Coloradans weigh in on health insurance exchange
When enrolling in a health insurance plan, Coloradans want to talk to a trustworthy person face to face, pick a plan that is relevant to their lifestyle, and see clear explanations of all costs associated with the health plan, according to a survey of state residents released Monday.
The Colorado Public Interest Research Group Foundation, or CoPIRG, surveyed 663 Coloradans at 53 community forums in 27 Colorado towns and cities last October and November to find out what Coloradans expect out of the new Colorado Health Benefit Exchange. Senate Bill 200, signed last year by Gov. John Hickenlooper, created the exchange in anticipation of a provision in the Affordable Care Act that will go into effect in 2014. Beginning that year, U.S. citizens who do not get health insurance through work will be able to get insurance through a health care exchange marketplace that will offer competitive private and public insurance options.
Colorado’s exchange is taking shape with help from the Colorado Health Benefit Exchange Board. On Monday, CoPIRG and partners The Colorado Center on Law and Policy and The Colorado Consumer Health Initiative will present findings to the board gathered from last fall’s forums. Twenty of those forum participants attended one of three forums in Fruita and Grand Junction. Another 19 people attended a forum in Montrose.
CoPIRG Outreach Organizer Keelin Kelly said some trends emerged at forums in all areas of the state. Most forum attendees said they would prefer to speak to someone in person if they need help navigating the exchange’s website rather than call a 1-800 number, Keelin said, and people from all parts of the state said they wanted that help from local people who are knowledgeable about the exchange. Keelin said many forum participants also said they want insurance companies to play a limited role in creating the exchange.
While some forum attendees in other parts of the state criticized their insurance carriers, Keelin said one thing that stood out about the Mesa County forums is that the majority of people who attended forums here said they like their coverage, especially from Rocky Mountain Health Plans, and don’t want to lose that coverage.
“People in other parts of Colorado are interested in Rocky Mountain Health Plans playing a role in the exchange. One role the exchange can play is making insurers (available) statewide,” Keelin said.

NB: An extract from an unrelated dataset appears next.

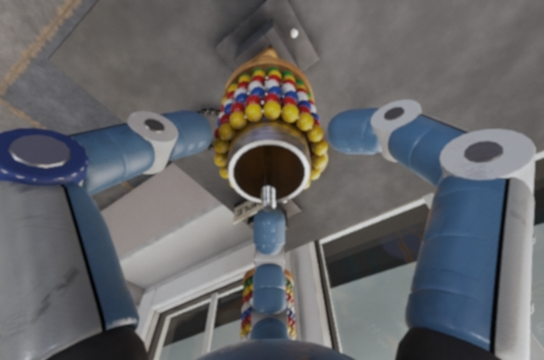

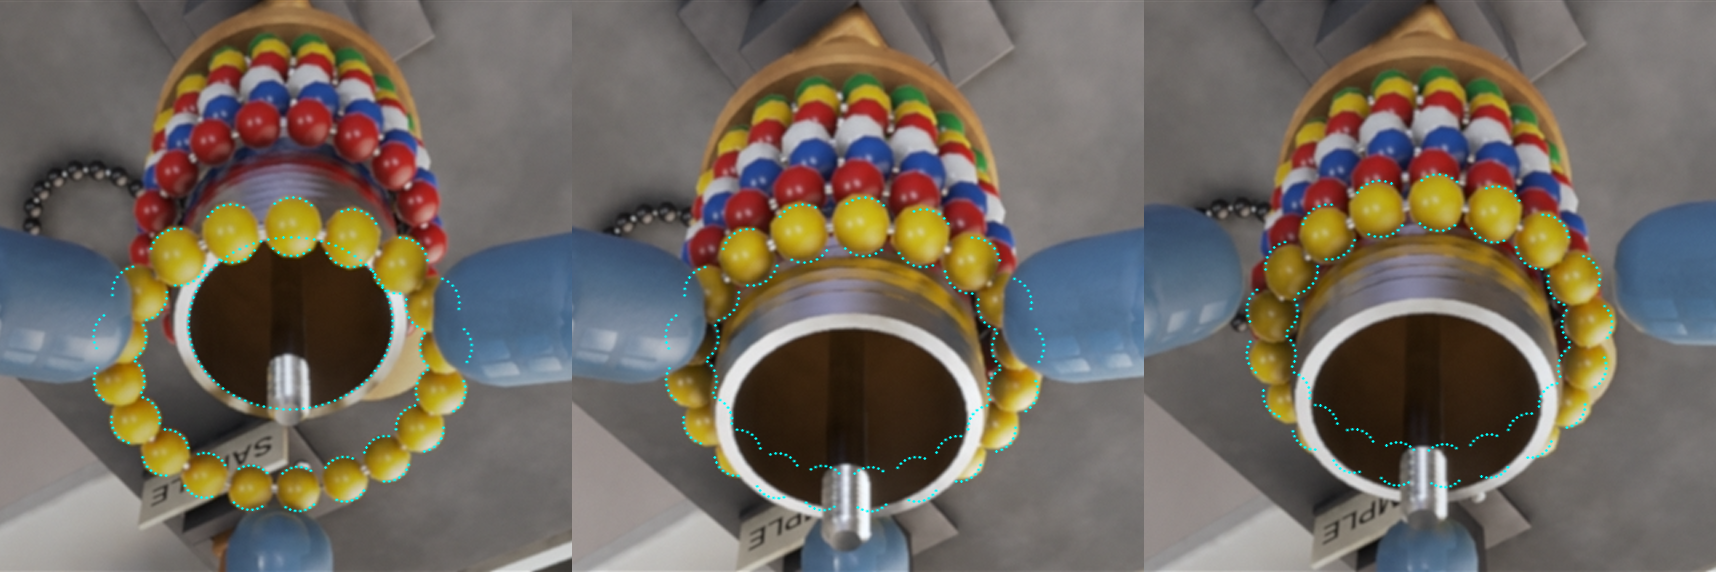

Keelin said CoPIRG hosted the forums to gain insight into how consumers can benefit from the exchange. The forums drew community members as well as representatives from local agencies, such as Tami Roberts, director of outreach services for Mesa County Community Services. Roberts said Hilltop, Community Services and the Mesa County Department of Human Services will work together to help people understand the new health benefit exchange and have computer stations where people can view the site.
“As we put our infrastructure and employees in place, we will look at information from the focus groups about what people’s priorities are,” Roberts said.